IIRC I tried the 'don't think too much' angle back in 2002. It's about as effective as 'just stop breathing' Coming to that conclusion is growth though. Accepting inevitabilities.

I now delve in over-thinking daily almost as much as I want to. I've begun trying various forms of higher self-awareness, meditations, I guess. The altered state of awareness that marijuana has given me on occasion has helped. That I'm addicted to the stuff doesn't. I'm exploring Buddhism.
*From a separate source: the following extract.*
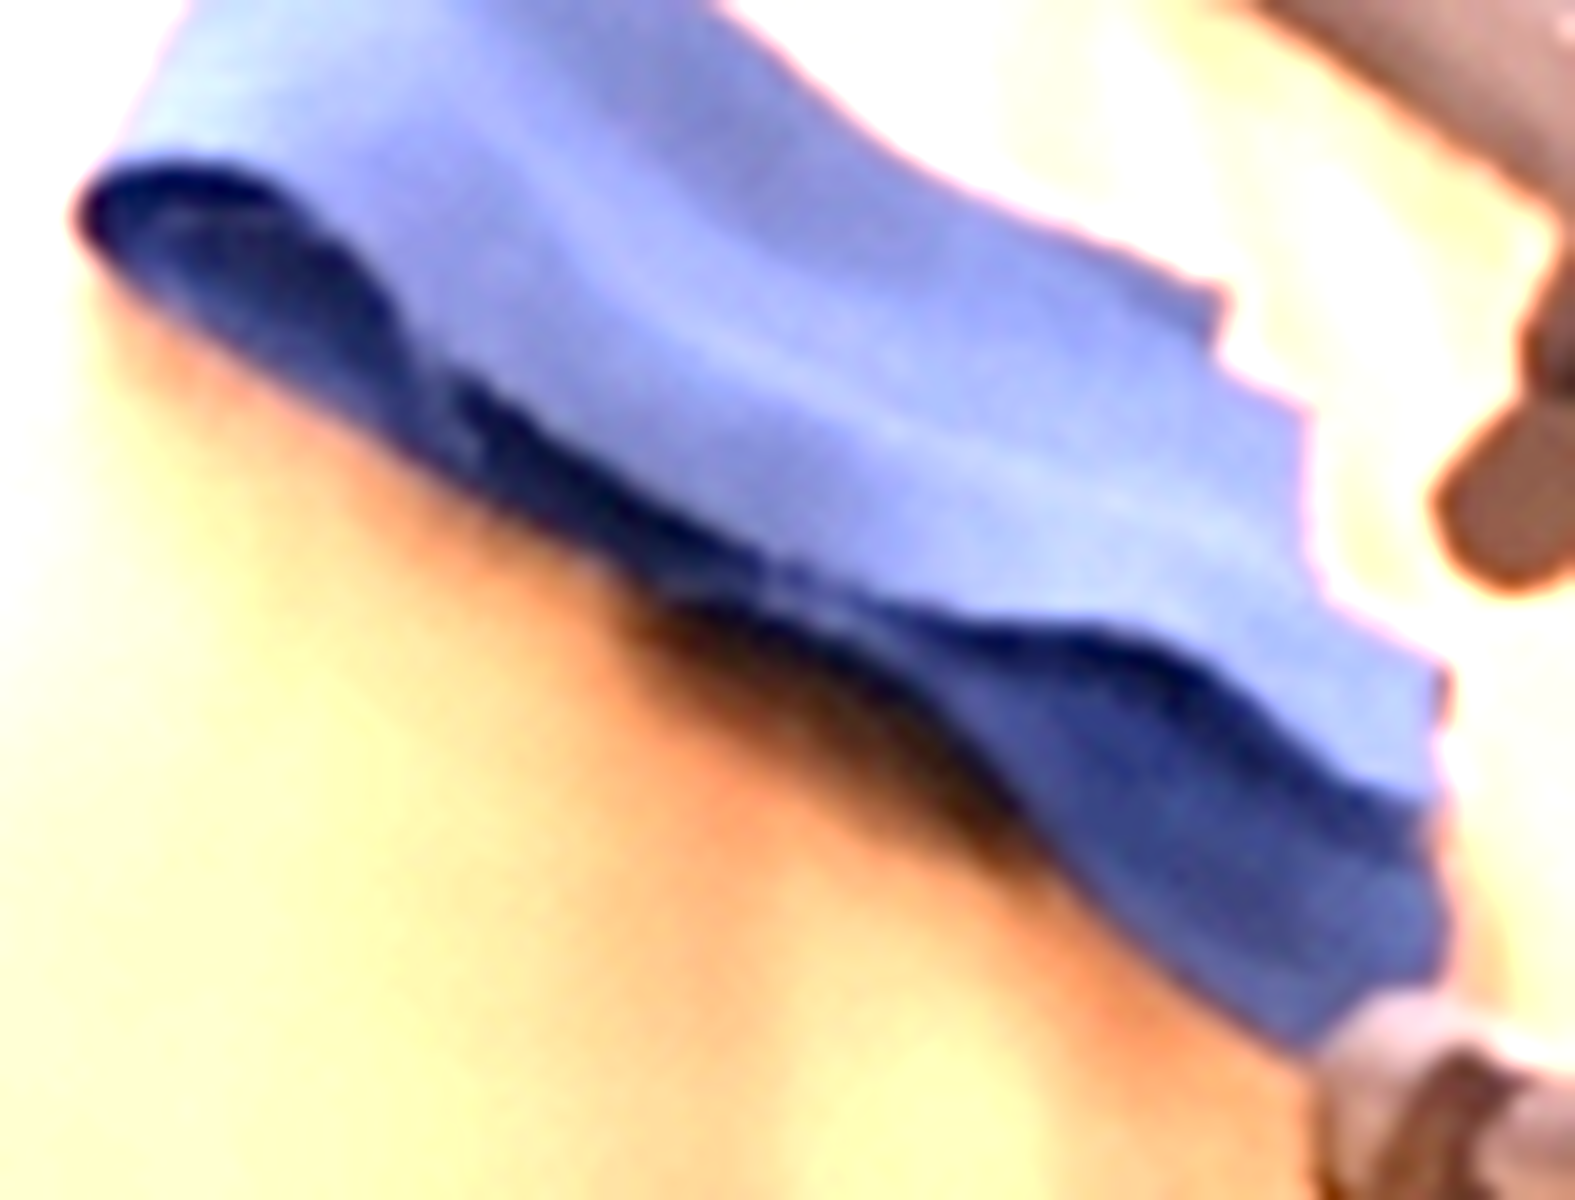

My over-thinking has lead me to explore concepts of religion, philosophy. It's resulted in a paradigm-shift. By paradigm-shift I mean that things that I have taken as truth or reality, has shifted. 'I' here is my thought process. It's like I'm a decision-tree, each thought returns true or false, leads to a new pathway for a new thought. So it's like changing a switch high up on the decision tree, the paradigm shift. It's trying to reset, or create aknew, everything that I knew under the old paradigm, and fitting into the new one.

Oh yeah I recently read stuff supporting my idea that pesticides promote mental illness. A few studies working with farmers. Other things just ideas of exactly how specific pesticides interact with the body to possibly create the altered function that leads to depression and anxiety, things that are testable. Not that this is particularly useful right now.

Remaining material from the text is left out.